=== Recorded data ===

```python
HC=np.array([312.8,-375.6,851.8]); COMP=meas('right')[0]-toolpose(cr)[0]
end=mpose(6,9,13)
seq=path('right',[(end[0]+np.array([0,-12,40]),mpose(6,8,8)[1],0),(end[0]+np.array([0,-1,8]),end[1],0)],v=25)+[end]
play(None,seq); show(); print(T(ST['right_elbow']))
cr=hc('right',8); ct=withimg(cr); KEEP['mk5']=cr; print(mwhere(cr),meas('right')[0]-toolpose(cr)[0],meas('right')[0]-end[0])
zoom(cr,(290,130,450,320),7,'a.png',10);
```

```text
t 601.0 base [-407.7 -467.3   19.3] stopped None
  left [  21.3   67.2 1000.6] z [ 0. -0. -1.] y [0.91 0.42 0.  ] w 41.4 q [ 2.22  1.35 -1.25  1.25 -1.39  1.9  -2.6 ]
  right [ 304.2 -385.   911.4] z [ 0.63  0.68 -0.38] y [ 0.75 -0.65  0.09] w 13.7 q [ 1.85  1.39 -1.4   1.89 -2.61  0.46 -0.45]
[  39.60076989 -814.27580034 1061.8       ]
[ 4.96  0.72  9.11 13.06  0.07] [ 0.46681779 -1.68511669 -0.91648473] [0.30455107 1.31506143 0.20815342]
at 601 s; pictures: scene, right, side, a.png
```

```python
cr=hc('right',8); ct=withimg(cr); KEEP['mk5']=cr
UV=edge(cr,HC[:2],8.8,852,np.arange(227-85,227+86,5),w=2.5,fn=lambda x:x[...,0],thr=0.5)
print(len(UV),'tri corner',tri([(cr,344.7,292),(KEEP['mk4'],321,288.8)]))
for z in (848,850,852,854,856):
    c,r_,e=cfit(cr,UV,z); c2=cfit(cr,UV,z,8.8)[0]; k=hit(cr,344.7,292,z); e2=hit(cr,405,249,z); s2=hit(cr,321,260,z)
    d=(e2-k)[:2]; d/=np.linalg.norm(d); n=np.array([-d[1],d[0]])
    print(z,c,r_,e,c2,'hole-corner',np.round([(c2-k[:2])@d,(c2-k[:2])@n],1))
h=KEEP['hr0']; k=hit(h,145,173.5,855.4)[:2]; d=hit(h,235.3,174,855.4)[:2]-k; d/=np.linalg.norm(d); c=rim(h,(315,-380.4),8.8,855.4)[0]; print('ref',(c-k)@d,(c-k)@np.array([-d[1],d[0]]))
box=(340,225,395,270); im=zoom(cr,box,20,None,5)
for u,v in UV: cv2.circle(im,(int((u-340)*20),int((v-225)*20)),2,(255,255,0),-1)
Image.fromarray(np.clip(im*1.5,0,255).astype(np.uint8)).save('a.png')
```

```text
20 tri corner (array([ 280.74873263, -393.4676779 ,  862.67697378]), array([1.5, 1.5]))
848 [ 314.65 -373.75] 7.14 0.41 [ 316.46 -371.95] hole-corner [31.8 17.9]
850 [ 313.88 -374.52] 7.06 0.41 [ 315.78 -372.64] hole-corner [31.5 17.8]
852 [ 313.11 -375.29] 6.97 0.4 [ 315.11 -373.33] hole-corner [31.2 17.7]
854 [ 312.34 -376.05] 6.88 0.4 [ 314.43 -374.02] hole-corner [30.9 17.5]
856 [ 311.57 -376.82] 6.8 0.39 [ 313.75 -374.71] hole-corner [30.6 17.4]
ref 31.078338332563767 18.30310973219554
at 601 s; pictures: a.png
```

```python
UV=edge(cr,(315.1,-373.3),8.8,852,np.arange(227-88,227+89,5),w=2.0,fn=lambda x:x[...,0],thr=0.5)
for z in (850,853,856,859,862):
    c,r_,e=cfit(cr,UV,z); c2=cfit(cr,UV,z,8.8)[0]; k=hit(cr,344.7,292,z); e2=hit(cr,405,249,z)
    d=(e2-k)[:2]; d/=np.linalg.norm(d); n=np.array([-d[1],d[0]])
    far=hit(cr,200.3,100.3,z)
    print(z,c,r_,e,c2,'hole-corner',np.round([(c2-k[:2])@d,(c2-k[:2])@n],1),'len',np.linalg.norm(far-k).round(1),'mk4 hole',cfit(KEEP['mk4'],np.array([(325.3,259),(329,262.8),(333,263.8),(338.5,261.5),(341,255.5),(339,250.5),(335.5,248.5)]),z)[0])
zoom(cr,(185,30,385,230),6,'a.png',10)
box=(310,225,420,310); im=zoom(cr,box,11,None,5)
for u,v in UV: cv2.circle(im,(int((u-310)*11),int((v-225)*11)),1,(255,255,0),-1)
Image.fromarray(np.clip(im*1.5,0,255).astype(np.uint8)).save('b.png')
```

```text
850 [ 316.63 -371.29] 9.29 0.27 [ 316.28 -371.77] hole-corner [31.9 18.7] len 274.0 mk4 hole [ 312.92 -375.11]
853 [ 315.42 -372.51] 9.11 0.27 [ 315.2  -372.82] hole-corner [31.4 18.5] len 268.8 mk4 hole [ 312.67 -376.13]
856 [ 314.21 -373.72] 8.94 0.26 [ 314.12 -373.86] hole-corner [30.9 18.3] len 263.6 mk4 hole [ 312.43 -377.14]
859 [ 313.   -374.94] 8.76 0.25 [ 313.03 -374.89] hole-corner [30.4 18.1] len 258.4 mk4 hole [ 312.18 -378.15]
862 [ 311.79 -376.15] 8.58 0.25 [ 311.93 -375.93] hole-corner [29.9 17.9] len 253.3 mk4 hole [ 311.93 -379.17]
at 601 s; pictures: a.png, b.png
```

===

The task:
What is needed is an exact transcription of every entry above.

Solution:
```python
HC=np.array([312.8,-375.6,851.8]); COMP=meas('right')[0]-toolpose(cr)[0]
end=mpose(6,9,13)
seq=path('right',[(end[0]+np.array([0,-12,40]),mpose(6,8,8)[1],0),(end[0]+np.array([0,-1,8]),end[1],0)],v=25)+[end]
play(None,seq); show(); print(T(ST['right_elbow']))
cr=hc('right',8); ct=withimg(cr); KEEP['mk5']=cr; print(mwhere(cr),meas('right')[0]-toolpose(cr)[0],meas('right')[0]-end[0])
zoom(cr,(290,130,450,320),7,'a.png',10);
```

```text
t 601.0 base [-407.7 -467.3   19.3] stopped None
  left [  21.3   67.2 1000.6] z [ 0. -0. -1.] y [0.91 0.42 0.  ] w 41.4 q [ 2.22  1.35 -1.25  1.25 -1.39  1.9  -2.6 ]
  right [ 304.2 -385.   911.4] z [ 0.63  0.68 -0.38] y [ 0.75 -0.65  0.09] w 13.7 q [ 1.85  1.39 -1.4   1.89 -2.61  0.46 -0.45]
[  39.60076989 -814.27580034 1061.8       ]
[ 4.96  0.72  9.11 13.06  0.07] [ 0.46681779 -1.68511669 -0.91648473] [0.30455107 1.31506143 0.20815342]
at 601 s; pictures: scene, right, side, a.png
```

```python
cr=hc('right',8); ct=withimg(cr); KEEP['mk5']=cr
UV=edge(cr,HC[:2],8.8,852,np.arange(227-85,227+86,5),w=2.5,fn=lambda x:x[...,0],thr=0.5)
print(len(UV),'tri corner',tri([(cr,344.7,292),(KEEP['mk4'],321,288.8)]))
for z in (848,850,852,854,856):
    c,r_,e=cfit(cr,UV,z); c2=cfit(cr,UV,z,8.8)[0]; k=hit(cr,344.7,292,z); e2=hit(cr,405,249,z); s2=hit(cr,321,260,z)
    d=(e2-k)[:2]; d/=np.linalg.norm(d); n=np.array([-d[1],d[0]])
    print(z,c,r_,e,c2,'hole-corner',np.round([(c2-k[:2])@d,(c2-k[:2])@n],1))
h=KEEP['hr0']; k=hit(h,145,173.5,855.4)[:2]; d=hit(h,235.3,174,855.4)[:2]-k; d/=np.linalg.norm(d); c=rim(h,(315,-380.4),8.8,855.4)[0]; print('ref',(c-k)@d,(c-k)@np.array([-d[1],d[0]]))
box=(340,225,395,270); im=zoom(cr,box,20,None,5)
for u,v in UV: cv2.circle(im,(int((u-340)*20),int((v-225)*20)),2,(255,255,0),-1)
Image.fromarray(np.clip(im*1.5,0,255).astype(np.uint8)).save('a.png')
```

```text
20 tri corner (array([ 280.74873263, -393.4676779 ,  862.67697378]), array([1.5, 1.5]))
848 [ 314.65 -373.75] 7.14 0.41 [ 316.46 -371.95] hole-corner [31.8 17.9]
850 [ 313.88 -374.52] 7.06 0.41 [ 315.78 -372.64] hole-corner [31.5 17.8]
852 [ 313.11 -375.29] 6.97 0.4 [ 315.11 -373.33] hole-corner [31.2 17.7]
854 [ 312.34 -376.05] 6.88 0.4 [ 314.43 -374.02] hole-corner [30.9 17.5]
856 [ 311.57 -376.82] 6.8 0.39 [ 313.75 -374.71] hole-corner [30.6 17.4]
ref 31.078338332563767 18.30310973219554
at 601 s; pictures: a.png
```

```python
UV=edge(cr,(315.1,-373.3),8.8,852,np.arange(227-88,227+89,5),w=2.0,fn=lambda x:x[...,0],thr=0.5)
for z in (850,853,856,859,862):
    c,r_,e=cfit(cr,UV,z); c2=cfit(cr,UV,z,8.8)[0]; k=hit(cr,344.7,292,z); e2=hit(cr,405,249,z)
    d=(e2-k)[:2]; d/=np.linalg.norm(d); n=np.array([-d[1],d[0]])
    far=hit(cr,200.3,100.3,z)
    print(z,c,r_,e,c2,'hole-corner',np.round([(c2-k[:2])@d,(c2-k[:2])@n],1),'len',np.linalg.norm(far-k).round(1),'mk4 hole',cfit(KEEP['mk4'],np.array([(325.3,259),(329,262.8),(333,263.8),(338.5,261.5),(341,255.5),(339,250.5),(335.5,248.5)]),z)[0])
zoom(cr,(185,30,385,230),6,'a.png',10)
box=(310,225,420,310); im=zoom(cr,box,11,None,5)
for u,v in UV: cv2.circle(im,(int((u-310)*11),int((v-225)*11)),1,(255,255,0),-1)
Image.fromarray(np.clip(im*1.5,0,255).astype(np.uint8)).save('b.png')
```

```text
850 [ 316.63 -371.29] 9.29 0.27 [ 316.28 -371.77] hole-corner [31.9 18.7] len 274.0 mk4 hole [ 312.92 -375.11]
853 [ 315.42 -372.51] 9.11 0.27 [ 315.2  -372.82] hole-corner [31.4 18.5] len 268.8 mk4 hole [ 312.67 -376.13]
856 [ 314.21 -373.72] 8.94 0.26 [ 314.12 -373.86] hole-corner [30.9 18.3] len 263.6 mk4 hole [ 312.43 -377.14]
859 [ 313.   -374.94] 8.76 0.25 [ 313.03 -374.89] hole-corner [30.4 18.1] len 258.4 mk4 hole [ 312.18 -378.15]
862 [ 311.79 -376.15] 8.58 0.25 [ 311.93 -375.93] hole-corner [29.9 17.9] len 253.3 mk4 hole [ 311.93 -379.17]
at 601 s; pictures: a.png, b.png
```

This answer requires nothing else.